Kooky Babooshka at the Manchester Comedy Festival
Note: This review is from 2010
The four confident and effervescent young performers who comprise Kooky Babooska walk the fine line between being a brash, over-the-top sketch troupe and coming across as shrill and overdramatic.
Their tendency is to deliver everything at maximum energy and volume, which works when the underlying material is inventively daft enough to match, but sometimes comes across as the worst sort of stage-school mugging. It is, dare I employ the perennial sketch cliché, a bit hit and miss.
Less successful scenes include those mining familiar stereotypes, even playfully, such as the businesswoman disgusted by the idea of a Northerner in a sub-Harry & Paul way; while their swapping of the lyrics to Poker Face to the contrived ‘Trojan Mace’, though executed with typical enthusiasm, can’t step over the clunky idea at its heart.
But, paradoxically, their Byker Grove sketch, which starts in a similarly unconvincing way, *is* carried by their determined performance into something more fun. Ditto the fast food joint run by the BNP and the none-too-subtle innuendo of their acne cream ad; while their anti-obesity announcement is played more straight, to the extent it could almost be a genuine public service message.

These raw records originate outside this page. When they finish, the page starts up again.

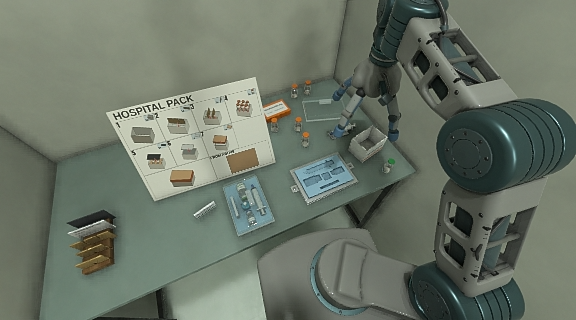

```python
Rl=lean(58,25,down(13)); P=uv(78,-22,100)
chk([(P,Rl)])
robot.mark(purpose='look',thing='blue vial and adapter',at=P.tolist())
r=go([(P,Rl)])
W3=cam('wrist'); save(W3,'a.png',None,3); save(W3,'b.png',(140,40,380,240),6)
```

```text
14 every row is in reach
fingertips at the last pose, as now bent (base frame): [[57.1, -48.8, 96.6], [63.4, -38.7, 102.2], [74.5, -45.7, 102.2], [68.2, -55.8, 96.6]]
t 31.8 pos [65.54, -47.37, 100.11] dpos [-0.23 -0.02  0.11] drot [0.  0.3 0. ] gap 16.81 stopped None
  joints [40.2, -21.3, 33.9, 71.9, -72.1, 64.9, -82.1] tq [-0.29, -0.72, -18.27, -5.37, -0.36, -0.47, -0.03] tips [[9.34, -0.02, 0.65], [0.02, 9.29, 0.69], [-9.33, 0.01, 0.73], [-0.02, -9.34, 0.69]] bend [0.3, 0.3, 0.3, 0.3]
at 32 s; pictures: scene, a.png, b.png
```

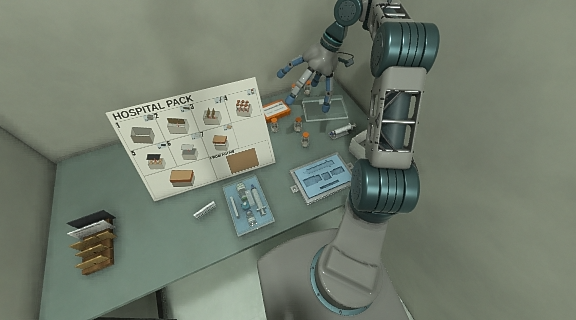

However, just as you become attuned to their extravagant, all-singing, all-dancing performances and surreal sensbilities, the show is over. Just half an hour has elapsed, which barely seems worthy of the name ‘show’.
Nonetheless, it’s long enough to prove that this quartet have some inventive talent to match their irrepressible energy… even if it’s not yet tightly enough focussed to be consistently strong.